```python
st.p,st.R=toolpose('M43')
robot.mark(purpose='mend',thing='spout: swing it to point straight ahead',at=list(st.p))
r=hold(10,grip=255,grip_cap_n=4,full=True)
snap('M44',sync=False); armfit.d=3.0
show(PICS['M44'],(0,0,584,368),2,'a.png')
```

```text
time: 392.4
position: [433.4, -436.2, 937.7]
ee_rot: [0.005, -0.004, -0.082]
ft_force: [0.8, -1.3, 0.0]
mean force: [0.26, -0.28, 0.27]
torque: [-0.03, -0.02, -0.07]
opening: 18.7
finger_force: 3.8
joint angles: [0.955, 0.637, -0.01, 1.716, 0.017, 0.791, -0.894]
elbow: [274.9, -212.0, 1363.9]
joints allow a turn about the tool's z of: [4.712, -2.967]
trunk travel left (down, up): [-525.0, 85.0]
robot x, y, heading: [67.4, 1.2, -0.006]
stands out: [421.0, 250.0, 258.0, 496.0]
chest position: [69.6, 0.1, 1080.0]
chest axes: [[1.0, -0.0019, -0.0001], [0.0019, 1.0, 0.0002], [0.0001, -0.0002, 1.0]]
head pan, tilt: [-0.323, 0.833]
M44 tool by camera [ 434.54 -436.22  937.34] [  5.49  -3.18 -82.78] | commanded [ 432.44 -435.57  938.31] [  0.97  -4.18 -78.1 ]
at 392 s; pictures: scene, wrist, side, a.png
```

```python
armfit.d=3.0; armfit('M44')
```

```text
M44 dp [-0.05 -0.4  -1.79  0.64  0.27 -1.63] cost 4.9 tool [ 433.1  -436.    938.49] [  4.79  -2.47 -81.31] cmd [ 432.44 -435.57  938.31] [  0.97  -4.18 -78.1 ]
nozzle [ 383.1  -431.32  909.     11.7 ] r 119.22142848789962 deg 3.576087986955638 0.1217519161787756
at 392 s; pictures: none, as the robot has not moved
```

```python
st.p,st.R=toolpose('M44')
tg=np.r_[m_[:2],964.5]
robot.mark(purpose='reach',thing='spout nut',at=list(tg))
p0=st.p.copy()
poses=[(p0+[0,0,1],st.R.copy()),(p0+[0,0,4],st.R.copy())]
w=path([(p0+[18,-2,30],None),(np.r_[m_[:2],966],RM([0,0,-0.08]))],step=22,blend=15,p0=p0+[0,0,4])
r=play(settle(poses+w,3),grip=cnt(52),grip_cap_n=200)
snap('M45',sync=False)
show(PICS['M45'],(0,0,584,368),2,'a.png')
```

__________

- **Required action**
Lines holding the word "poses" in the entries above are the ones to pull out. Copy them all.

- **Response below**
poses=[(p0+[0,0,1],st.R.copy()),(p0+[0,0,4],st.R.copy())]
r=play(settle(poses+w,3),grip=cnt(52),grip_cap_n=200)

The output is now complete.